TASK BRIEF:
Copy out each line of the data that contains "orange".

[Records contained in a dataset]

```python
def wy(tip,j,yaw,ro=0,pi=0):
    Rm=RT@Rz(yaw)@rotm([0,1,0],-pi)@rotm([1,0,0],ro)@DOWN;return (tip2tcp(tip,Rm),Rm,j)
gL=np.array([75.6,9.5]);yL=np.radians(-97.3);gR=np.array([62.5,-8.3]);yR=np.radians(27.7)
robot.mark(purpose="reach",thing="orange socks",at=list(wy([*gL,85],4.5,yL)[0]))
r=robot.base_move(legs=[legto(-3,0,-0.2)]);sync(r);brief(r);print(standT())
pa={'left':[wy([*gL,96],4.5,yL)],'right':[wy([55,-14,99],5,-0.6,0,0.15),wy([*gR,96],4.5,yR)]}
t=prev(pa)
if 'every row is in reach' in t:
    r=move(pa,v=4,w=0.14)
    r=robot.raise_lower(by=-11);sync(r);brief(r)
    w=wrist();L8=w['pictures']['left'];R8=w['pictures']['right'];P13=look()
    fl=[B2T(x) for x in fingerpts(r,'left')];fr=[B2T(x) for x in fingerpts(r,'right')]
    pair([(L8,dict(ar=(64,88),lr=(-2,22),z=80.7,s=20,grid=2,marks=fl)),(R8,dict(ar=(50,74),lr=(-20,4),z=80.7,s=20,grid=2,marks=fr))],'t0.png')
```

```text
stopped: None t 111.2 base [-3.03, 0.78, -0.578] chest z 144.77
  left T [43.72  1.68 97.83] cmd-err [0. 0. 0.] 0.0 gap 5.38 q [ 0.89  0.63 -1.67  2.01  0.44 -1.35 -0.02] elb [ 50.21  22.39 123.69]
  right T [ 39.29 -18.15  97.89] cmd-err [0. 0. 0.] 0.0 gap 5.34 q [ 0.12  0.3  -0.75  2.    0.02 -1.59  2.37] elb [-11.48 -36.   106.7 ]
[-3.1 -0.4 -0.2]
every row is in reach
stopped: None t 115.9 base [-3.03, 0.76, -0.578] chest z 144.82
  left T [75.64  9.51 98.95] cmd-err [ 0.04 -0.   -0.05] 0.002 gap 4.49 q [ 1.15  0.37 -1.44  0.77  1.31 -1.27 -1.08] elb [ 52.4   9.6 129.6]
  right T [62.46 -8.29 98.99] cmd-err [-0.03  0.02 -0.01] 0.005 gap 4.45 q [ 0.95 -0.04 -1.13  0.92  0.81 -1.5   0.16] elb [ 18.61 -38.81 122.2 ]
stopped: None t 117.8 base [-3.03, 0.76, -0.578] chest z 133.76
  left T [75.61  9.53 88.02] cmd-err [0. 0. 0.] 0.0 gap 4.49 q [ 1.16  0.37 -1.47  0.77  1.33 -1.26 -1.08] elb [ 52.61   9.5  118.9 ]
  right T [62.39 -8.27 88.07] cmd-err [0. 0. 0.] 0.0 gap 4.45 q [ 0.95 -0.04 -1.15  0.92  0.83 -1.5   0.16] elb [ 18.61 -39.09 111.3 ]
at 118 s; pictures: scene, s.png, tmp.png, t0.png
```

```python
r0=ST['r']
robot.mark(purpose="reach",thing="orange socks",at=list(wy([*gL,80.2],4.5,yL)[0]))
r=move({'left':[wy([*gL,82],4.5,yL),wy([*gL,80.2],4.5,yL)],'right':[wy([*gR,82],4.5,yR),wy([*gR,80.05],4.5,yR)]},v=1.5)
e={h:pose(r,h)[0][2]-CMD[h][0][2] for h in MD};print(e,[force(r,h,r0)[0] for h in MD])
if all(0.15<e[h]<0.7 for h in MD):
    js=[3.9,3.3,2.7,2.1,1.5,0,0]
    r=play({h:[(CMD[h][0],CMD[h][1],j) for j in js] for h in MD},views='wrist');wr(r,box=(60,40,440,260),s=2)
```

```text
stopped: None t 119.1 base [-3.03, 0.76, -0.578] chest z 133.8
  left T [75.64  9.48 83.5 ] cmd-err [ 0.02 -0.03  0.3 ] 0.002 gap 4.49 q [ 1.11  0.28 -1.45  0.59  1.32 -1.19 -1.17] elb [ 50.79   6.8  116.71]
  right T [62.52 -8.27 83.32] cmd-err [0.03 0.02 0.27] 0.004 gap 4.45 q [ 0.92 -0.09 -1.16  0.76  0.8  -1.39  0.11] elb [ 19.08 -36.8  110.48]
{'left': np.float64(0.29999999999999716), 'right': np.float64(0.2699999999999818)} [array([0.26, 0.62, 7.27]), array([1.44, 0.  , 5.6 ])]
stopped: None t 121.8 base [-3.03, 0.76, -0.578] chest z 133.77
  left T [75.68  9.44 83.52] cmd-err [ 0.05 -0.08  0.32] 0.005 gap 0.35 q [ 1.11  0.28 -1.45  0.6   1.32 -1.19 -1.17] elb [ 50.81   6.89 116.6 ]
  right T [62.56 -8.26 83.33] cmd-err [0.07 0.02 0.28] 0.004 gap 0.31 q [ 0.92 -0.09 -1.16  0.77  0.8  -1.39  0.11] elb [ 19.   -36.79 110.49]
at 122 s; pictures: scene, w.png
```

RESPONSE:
robot.mark(purpose="reach",thing="orange socks",at=list(wy([*gL,85],4.5,yL)[0]))
robot.mark(purpose="reach",thing="orange socks",at=list(wy([*gL,80.2],4.5,yL)[0]))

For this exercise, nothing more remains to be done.